丹田之內雲漿符微微一動,漾出一層金光,伍平湖腦海中忽然多了一些東西,他心領神會,祭起極天周遊駟馬戰車,化作一抹流光,風馳電掣奔向正陽門。
天機臺下,王京宮主曹木棉落下一子,餐霞宮主崔華陽沉吟良久,遲遲未有應手。黃雲暮忍不住探過頭去,局勢錯綜複雜,劫外生劫,危機四伏,他默默推算片刻,眼前一亮,嘴脣蠕動幾下,欲言又止。沈千禾看了他一眼,垂下眼簾,他對弈道一竅不通,黑子白子犬牙交錯,對他而言直如一幅圖畫。
曹木棉忽然眉頭微皺,舉目望向正陽門,卻見一道黑影離開天庭,投入茫茫太虛之中,轉瞬消失無跡。崔華陽雙目注視着棋局,淡淡道:“雲漿殿主遣一輪值,往下界接引故人,飛昇天庭。”
曹木棉道:“雖是小事,未免壞了規矩。”
崔華陽道:“七曜界淵海三洲之地,本當由碧落殿祁丙巡遊,祁丙數百年前接引巴蚿飛昇,其人在紫府殿當值,後杳無音訊,雲漿殿主等不及了,故此遣伍平湖去往下界。”
“等不及了?”曹木棉玩味着這四字,嘴角露出一絲笑意,“不知是何許樣人物,值得雲漿殿主如此看重?”
“聽聞是一人族女修,道門符修,以符入道。”
曹木棉不禁看了她一眼,旋即記起一事,道:“當年下界有二位道祖飛昇天庭,純陽子在廣恆殿,玄元子在碧落殿……”
“若無意外,那女修當是他二人門下後輩。”崔華陽輕輕落下一子,棄中腹不顧,異軍突起,直指邊角。
“此女有何特異之處?”曹木棉素來不關心下界之事,但涉及雲漿殿主,未雨綢繆,不可輕輕放過。
“魏道友言說,當初在下界之時,此女系他道侶,命伍平湖接引,已是破例,他不願再壞規矩,出一斛星藥,引她入雲漿殿。

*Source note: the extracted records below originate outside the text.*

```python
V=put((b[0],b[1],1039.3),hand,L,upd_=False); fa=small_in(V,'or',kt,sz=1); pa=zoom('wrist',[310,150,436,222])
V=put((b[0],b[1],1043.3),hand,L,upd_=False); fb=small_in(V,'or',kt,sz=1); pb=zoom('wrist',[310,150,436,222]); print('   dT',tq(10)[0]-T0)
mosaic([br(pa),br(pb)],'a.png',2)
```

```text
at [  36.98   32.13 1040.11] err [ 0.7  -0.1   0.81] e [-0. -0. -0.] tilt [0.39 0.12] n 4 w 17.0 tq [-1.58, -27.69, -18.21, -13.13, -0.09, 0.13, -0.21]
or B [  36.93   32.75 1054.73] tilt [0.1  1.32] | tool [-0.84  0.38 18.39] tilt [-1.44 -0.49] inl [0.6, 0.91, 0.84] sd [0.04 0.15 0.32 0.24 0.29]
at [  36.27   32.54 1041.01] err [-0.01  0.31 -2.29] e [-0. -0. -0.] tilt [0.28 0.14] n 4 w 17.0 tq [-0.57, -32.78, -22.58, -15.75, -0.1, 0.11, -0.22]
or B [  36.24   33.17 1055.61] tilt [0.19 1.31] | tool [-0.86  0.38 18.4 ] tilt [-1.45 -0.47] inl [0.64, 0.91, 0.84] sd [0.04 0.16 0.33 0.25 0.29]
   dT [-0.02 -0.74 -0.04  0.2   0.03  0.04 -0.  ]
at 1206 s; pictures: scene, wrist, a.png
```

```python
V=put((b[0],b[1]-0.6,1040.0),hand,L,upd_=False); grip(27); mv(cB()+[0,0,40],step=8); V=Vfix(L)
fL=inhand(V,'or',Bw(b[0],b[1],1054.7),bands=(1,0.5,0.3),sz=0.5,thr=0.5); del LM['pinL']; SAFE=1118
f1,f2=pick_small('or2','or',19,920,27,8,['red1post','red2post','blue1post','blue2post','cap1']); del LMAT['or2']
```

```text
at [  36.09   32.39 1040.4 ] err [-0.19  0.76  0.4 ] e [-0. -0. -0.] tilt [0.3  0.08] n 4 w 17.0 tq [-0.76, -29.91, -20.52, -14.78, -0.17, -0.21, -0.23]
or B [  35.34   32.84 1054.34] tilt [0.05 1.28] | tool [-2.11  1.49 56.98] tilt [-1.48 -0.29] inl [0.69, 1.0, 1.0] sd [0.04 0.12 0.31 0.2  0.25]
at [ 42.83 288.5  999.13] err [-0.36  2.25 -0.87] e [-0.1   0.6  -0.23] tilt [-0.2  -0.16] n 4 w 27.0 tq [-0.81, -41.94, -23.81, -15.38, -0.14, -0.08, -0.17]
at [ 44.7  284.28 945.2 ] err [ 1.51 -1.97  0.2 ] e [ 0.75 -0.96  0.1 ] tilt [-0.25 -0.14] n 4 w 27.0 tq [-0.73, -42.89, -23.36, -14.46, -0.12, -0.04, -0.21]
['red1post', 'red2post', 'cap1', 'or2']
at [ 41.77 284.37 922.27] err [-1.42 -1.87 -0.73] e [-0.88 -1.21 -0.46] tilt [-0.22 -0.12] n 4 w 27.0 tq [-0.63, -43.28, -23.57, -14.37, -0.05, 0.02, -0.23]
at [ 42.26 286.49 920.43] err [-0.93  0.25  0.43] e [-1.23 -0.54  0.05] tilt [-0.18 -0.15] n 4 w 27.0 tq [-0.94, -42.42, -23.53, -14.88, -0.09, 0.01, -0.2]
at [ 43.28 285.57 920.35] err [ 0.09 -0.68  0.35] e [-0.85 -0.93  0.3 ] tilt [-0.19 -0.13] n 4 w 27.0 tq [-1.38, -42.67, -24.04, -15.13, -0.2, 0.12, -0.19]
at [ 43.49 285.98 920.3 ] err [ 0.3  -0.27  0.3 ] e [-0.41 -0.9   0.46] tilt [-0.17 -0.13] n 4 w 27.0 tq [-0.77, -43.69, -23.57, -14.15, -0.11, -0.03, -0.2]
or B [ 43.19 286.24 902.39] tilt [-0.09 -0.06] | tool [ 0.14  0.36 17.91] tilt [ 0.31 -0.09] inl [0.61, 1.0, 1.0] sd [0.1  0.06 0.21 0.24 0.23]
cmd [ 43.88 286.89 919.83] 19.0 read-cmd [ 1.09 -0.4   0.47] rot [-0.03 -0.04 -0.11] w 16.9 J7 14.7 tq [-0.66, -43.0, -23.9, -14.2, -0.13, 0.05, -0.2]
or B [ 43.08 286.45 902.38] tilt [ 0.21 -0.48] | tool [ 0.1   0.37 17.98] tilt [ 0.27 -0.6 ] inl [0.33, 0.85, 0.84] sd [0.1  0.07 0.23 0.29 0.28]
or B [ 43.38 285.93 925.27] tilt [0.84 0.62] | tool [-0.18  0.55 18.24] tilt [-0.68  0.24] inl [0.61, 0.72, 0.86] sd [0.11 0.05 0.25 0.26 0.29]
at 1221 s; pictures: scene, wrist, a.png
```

”
曹木棉若有所思,道:“雲漿殿主開口,又是昔日道侶,破例也無妨。”
崔華陽微微頷首,魏十七雖爲餐霞宮雲漿殿主,修爲卻凌駕諸位殿主之上,穩穩壓過聞、謝二位宮主一頭,又深得天后帝子看重,攻伐星域,擊破諸殿奪取靈機,滅殺蟠真人、吞天大聖這等大能,招攬仇、豐、麻三位殿主,立下赫赫之功,隱隱然與曹、崔鼎足而三。更爲關鍵的是,他甘願棲身於雲漿殿,名義上居於崔華陽之下,潛心修煉,並無野心,日後就算得帝子拔擢,另闢一宮,亦是餐霞宮天然的盟友和強援。
曹木棉總覺得哪裡不對勁,應下一子,問道:“祁丙數百年未有音訊,可是出了什麼意外?”
“祁丙乃碧落殿金甲神人,出意外也罷,不出意外也罷,自有沈辰一處置。”
“雖是小事,亦不可大意。”正陽四宮四位宮主,曹木棉得道最早,道行最爲深厚,修行漫長年月,天人合一,隱約體察些許天機。崔華陽提及祁丙下落不明,不知何故,心神忽然一動,冥冥之中似乎有感應,又捉摸不到關鍵。
“伍平湖孤身前往下界,或有不妥,千禾,你也走一趟吧。”沈千禾聞言一怔,答應一聲,辭別二位宮主而去。
崔華陽心中一凜,那沈千禾原是王京宮西渡殿供奉,後奉曹宮主之命坐鎮天機臺,可謂心腹倚重之人,雲漿殿主遣麾下一輪值去往下界,接引舊日道侶飛昇,些許小事,緣何如此興師動衆?難不成曹木棉察覺到了什麼異樣?她揮揮手命黃雲暮退下,開口問道:“道友如此慎重,卻是爲何?”
曹木棉沉默良久,道:“天機混沌一團,深不可測,但……此事牽扯甚大,不可小覷……”
崔華陽道:“有沈道友走一遭,縱有波瀾,亦無大礙。”
曹木棉長長舒了口氣,“但願如此。”
正陽四宮統御七曜、陸離、雲母三處下界,七曜界三日四月,十洲八海,以淵海三洲之地爲首,按說下界一處洲陸,縱有異變,亦屬癬疥小患,但不知怎地,曹木棉覺得心神不寧,拂袖將棋局攪亂。